Translate

niedziela, 27 października 2013

Znowu jesień :( a może wreszcie jesień :)

Pelargonie przygotowane do przezimowania na strychu. Jeszcze korzystają z ciepłych dni i słonecznego światła.
Być może uda nam się je przechować i na wiosnę posadzić w ogródku.



A na płocie zaczerwienił się winobluszcz, owoce dojrzały. Pewnie odnajdzie je stado szpaków i oskubie w 5 minut.













W tym roku nasz piękny winobluszcz rozkwitł po raz drugi. W jednym czasie obok owoców pojawiły się pączki i rozwinięte z nich kwiaty.



Datura z liści wyłysiała ale ostatnie siły skupiła na rozkwitnięciu pąków w kwiaty.

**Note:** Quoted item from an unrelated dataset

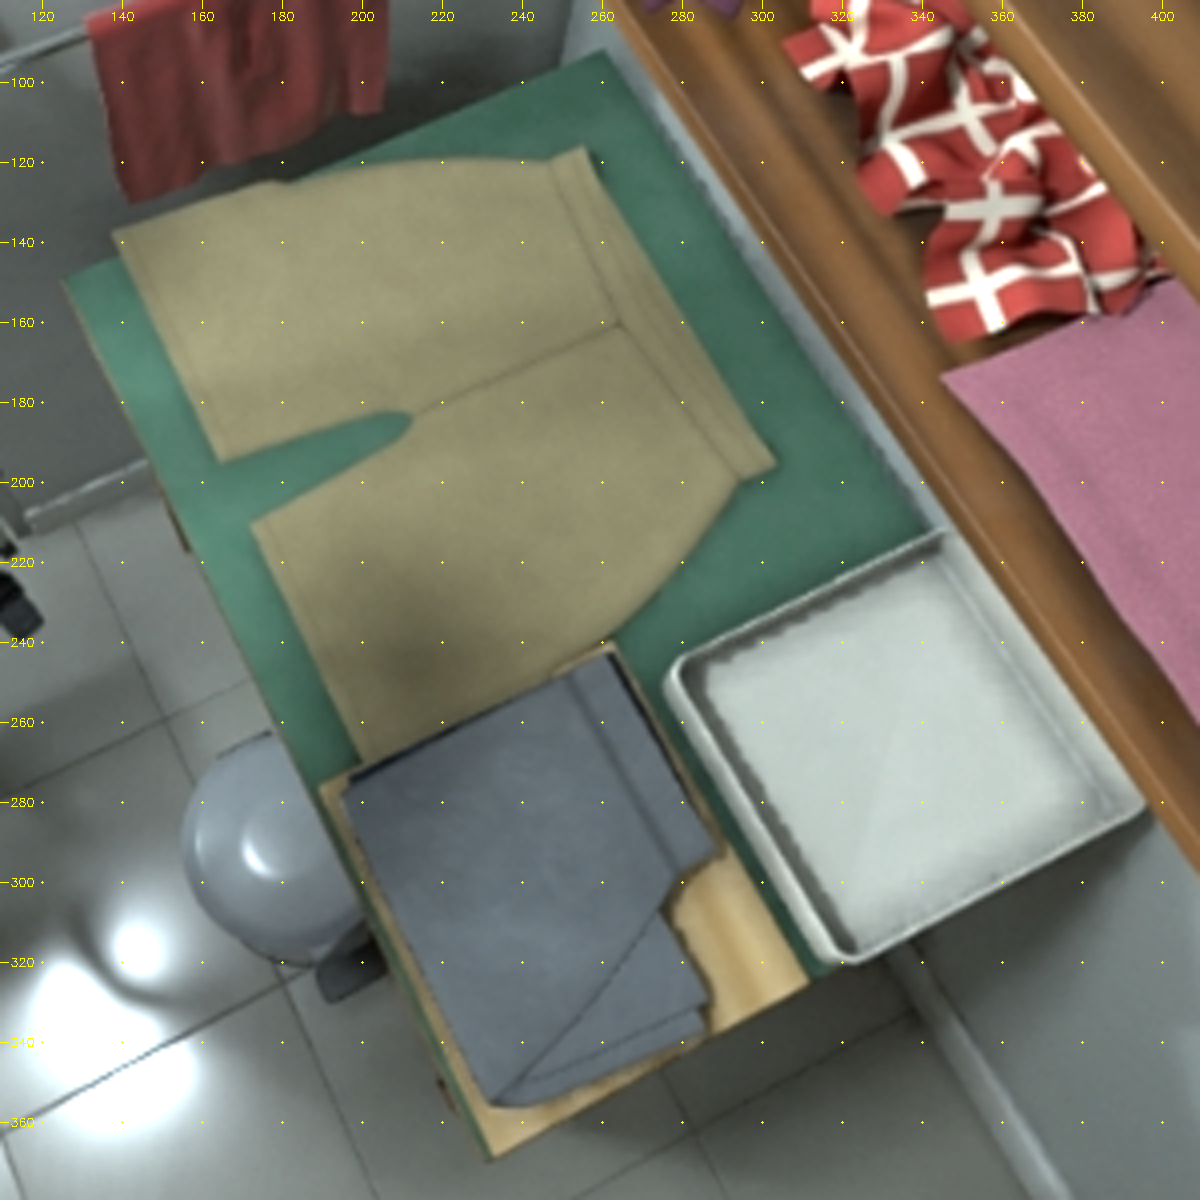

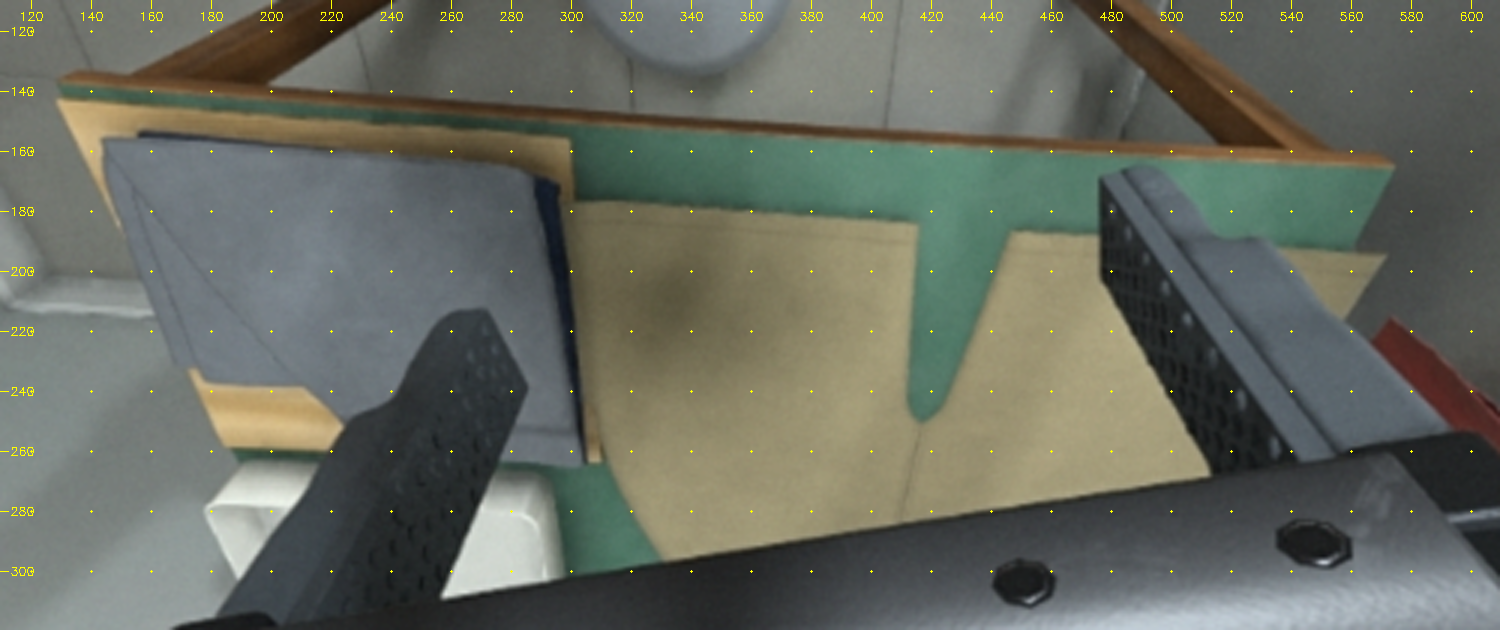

Winogrona jeszcze nie dojrzały a liście już opadają.



Ostatnie kwiaty pelargonii czerwienią się w październikowym słońcu.



Inny winobluszcz był smakowitym pokarmem dla małych ślimaków.




A wśród bogatych darów jesieni ogromna pigwa. Nie urosła w naszym ogródku ale zdobi nasza kuchnię.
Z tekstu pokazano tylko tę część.